Kraken by Kraken

1. Don’t write what you know. Or do. I don’t have any answers. If you write what you know, you might end up really bored.

2. If you’re bored – even a bit bored – the reader will be doubly, trebly, infinitesimally bored.

3. So what if you write what you don’t know? What if you write about a mermaid swimming, heartsore, off the edge of the Marianas Trench? What if you write about an eighteenth-century female pirate, swashbuckling to save her lover? What do you need to know to do it well? Start with the bare minimum, try not to worry, and build outwards from there.

4. What’s with all the nautical imagery? Are we all swimming in the dark? Just follow the submersible’s headlights. The writer Anne Lamott recommends we build up our stories bird by bird. You only need to see one step, stream of bubbles, one Kraken ahead.

5. If you are using a spreadsheet to plan your first draft, consider whether you are really getting into the spirit of the thing, because you must

6. embrace the darkness. Metaphorically, technically, if not literally (we want you to keep your eyesight good for a fifty-year writing career). As writers, when bad things happen, we are blessed and cursed with ‘good material’: the uncanny ability to take that desperation and recycle it into seductive prose, allegedly to help others feel less lonely (but caveat: you are your own Orpheus. You’re mainly doing it to help yourself.)

7. When you’re writing, as Atwood says, you’re always ‘dealing with those from previous layers of time…negotiating with the dead.’ Writers are always haunted, and we might as well get used to it, but ignore what’s been done before, or what others are doing. Nobody can cope with that much history.

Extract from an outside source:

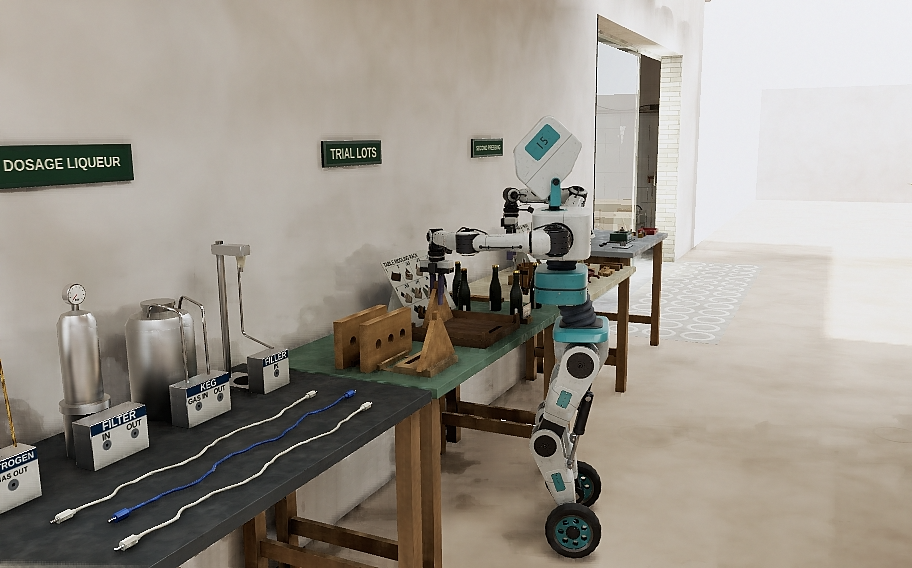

8. What else will you meet down there? Every story needs a good monster, but forgive the poor phrasing of my question. The monster needs to be a who.

9. You’re going to ask me about getting published. And I’m going to say, that’s like panning for gold: luck, perseverance, poring over maps, all play a part, and so does the thrill of holding up the glittering speck of a success. But really, asking about getting published is also, kind of, the wrong question. Why do free divers go down to such enormous depths on a single breath? Because they love it. Sure, it’s great to have a World record, but it’s also because it’s in their veins: because they can’t not dive. The writing is the bit you can control, so focus on that, and the publishing may – or may not – follow.

10. I don’t have any answers. Heave ho, boys. As Mantel says: ‘…do I take my own advice? Not a bit.’